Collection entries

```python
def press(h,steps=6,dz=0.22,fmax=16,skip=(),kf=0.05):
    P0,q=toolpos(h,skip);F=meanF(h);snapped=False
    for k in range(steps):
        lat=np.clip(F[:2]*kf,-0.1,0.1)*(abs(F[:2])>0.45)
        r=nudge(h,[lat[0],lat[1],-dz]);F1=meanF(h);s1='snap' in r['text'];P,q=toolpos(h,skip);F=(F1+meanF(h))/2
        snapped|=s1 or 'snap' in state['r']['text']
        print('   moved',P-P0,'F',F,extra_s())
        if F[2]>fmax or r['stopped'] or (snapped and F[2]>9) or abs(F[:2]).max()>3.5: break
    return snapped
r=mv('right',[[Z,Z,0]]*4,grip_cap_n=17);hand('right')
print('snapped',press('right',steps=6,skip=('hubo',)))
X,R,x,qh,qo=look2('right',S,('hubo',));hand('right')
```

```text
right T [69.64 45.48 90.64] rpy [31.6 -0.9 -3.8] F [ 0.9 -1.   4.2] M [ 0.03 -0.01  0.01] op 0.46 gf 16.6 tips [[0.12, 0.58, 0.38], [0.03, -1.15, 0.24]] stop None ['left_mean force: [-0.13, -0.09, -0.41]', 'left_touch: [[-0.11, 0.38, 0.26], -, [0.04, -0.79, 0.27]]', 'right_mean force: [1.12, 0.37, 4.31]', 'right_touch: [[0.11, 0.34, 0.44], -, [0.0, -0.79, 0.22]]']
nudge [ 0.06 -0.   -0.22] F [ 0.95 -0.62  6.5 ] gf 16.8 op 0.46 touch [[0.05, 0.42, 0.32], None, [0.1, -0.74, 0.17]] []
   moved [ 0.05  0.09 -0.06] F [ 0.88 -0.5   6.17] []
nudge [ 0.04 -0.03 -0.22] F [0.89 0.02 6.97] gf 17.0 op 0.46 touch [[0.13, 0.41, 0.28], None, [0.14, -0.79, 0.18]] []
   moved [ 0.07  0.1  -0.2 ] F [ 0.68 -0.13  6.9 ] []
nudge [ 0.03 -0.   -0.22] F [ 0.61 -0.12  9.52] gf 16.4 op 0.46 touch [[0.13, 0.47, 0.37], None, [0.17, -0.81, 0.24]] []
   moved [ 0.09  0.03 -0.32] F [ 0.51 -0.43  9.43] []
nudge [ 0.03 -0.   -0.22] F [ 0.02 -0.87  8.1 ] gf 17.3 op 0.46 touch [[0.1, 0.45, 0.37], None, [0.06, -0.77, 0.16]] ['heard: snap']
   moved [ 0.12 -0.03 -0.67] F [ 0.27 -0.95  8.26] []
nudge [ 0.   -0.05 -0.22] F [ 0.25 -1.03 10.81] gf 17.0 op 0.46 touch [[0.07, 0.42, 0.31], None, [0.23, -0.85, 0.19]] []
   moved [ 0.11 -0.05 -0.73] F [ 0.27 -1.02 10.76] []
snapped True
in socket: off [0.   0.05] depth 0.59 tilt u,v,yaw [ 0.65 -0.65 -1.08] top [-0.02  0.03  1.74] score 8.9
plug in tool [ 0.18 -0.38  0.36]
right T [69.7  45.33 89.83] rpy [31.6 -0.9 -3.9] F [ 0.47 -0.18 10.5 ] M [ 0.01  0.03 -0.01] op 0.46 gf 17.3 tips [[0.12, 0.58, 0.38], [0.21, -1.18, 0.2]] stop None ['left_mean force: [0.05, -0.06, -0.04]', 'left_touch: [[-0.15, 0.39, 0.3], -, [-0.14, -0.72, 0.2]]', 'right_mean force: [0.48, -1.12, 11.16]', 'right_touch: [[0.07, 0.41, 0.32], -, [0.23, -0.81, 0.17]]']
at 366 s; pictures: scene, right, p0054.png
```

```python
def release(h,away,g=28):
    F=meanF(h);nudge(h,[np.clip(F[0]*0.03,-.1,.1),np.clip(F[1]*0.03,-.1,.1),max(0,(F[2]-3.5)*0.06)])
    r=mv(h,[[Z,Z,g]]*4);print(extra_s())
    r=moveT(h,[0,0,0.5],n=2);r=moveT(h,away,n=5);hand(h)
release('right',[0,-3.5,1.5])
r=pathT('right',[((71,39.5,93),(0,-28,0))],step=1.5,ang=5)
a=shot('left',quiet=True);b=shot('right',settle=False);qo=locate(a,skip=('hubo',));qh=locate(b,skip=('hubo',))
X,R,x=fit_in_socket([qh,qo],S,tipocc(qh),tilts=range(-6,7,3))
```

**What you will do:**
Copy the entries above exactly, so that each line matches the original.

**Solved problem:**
```python
def press(h,steps=6,dz=0.22,fmax=16,skip=(),kf=0.05):
    P0,q=toolpos(h,skip);F=meanF(h);snapped=False
    for k in range(steps):
        lat=np.clip(F[:2]*kf,-0.1,0.1)*(abs(F[:2])>0.45)
        r=nudge(h,[lat[0],lat[1],-dz]);F1=meanF(h);s1='snap' in r['text'];P,q=toolpos(h,skip);F=(F1+meanF(h))/2
        snapped|=s1 or 'snap' in state['r']['text']
        print('   moved',P-P0,'F',F,extra_s())
        if F[2]>fmax or r['stopped'] or (snapped and F[2]>9) or abs(F[:2]).max()>3.5: break
    return snapped
r=mv('right',[[Z,Z,0]]*4,grip_cap_n=17);hand('right')
print('snapped',press('right',steps=6,skip=('hubo',)))
X,R,x,qh,qo=look2('right',S,('hubo',));hand('right')
```

```text
right T [69.64 45.48 90.64] rpy [31.6 -0.9 -3.8] F [ 0.9 -1.   4.2] M [ 0.03 -0.01  0.01] op 0.46 gf 16.6 tips [[0.12, 0.58, 0.38], [0.03, -1.15, 0.24]] stop None ['left_mean force: [-0.13, -0.09, -0.41]', 'left_touch: [[-0.11, 0.38, 0.26], -, [0.04, -0.79, 0.27]]', 'right_mean force: [1.12, 0.37, 4.31]', 'right_touch: [[0.11, 0.34, 0.44], -, [0.0, -0.79, 0.22]]']
nudge [ 0.06 -0.   -0.22] F [ 0.95 -0.62  6.5 ] gf 16.8 op 0.46 touch [[0.05, 0.42, 0.32], None, [0.1, -0.74, 0.17]] []
   moved [ 0.05  0.09 -0.06] F [ 0.88 -0.5   6.17] []
nudge [ 0.04 -0.03 -0.22] F [0.89 0.02 6.97] gf 17.0 op 0.46 touch [[0.13, 0.41, 0.28], None, [0.14, -0.79, 0.18]] []
   moved [ 0.07  0.1  -0.2 ] F [ 0.68 -0.13  6.9 ] []
nudge [ 0.03 -0.   -0.22] F [ 0.61 -0.12  9.52] gf 16.4 op 0.46 touch [[0.13, 0.47, 0.37], None, [0.17, -0.81, 0.24]] []
   moved [ 0.09  0.03 -0.32] F [ 0.51 -0.43  9.43] []
nudge [ 0.03 -0.   -0.22] F [ 0.02 -0.87  8.1 ] gf 17.3 op 0.46 touch [[0.1, 0.45, 0.37], None, [0.06, -0.77, 0.16]] ['heard: snap']
   moved [ 0.12 -0.03 -0.67] F [ 0.27 -0.95  8.26] []
nudge [ 0.   -0.05 -0.22] F [ 0.25 -1.03 10.81] gf 17.0 op 0.46 touch [[0.07, 0.42, 0.31], None, [0.23, -0.85, 0.19]] []
   moved [ 0.11 -0.05 -0.73] F [ 0.27 -1.02 10.76] []
snapped True
in socket: off [0.   0.05] depth 0.59 tilt u,v,yaw [ 0.65 -0.65 -1.08] top [-0.02  0.03  1.74] score 8.9
plug in tool [ 0.18 -0.38  0.36]
right T [69.7  45.33 89.83] rpy [31.6 -0.9 -3.9] F [ 0.47 -0.18 10.5 ] M [ 0.01  0.03 -0.01] op 0.46 gf 17.3 tips [[0.12, 0.58, 0.38], [0.21, -1.18, 0.2]] stop None ['left_mean force: [0.05, -0.06, -0.04]', 'left_touch: [[-0.15, 0.39, 0.3], -, [-0.14, -0.72, 0.2]]', 'right_mean force: [0.48, -1.12, 11.16]', 'right_touch: [[0.07, 0.41, 0.32], -, [0.23, -0.81, 0.17]]']
at 366 s; pictures: scene, right, p0054.png
```

```python
def release(h,away,g=28):
    F=meanF(h);nudge(h,[np.clip(F[0]*0.03,-.1,.1),np.clip(F[1]*0.03,-.1,.1),max(0,(F[2]-3.5)*0.06)])
    r=mv(h,[[Z,Z,g]]*4);print(extra_s())
    r=moveT(h,[0,0,0.5],n=2);r=moveT(h,away,n=5);hand(h)
release('right',[0,-3.5,1.5])
r=pathT('right',[((71,39.5,93),(0,-28,0))],step=1.5,ang=5)
a=shot('left',quiet=True);b=shot('right',settle=False);qo=locate(a,skip=('hubo',));qh=locate(b,skip=('hubo',))
X,R,x=fit_in_socket([qh,qo],S,tipocc(qh),tilts=range(-6,7,3))
```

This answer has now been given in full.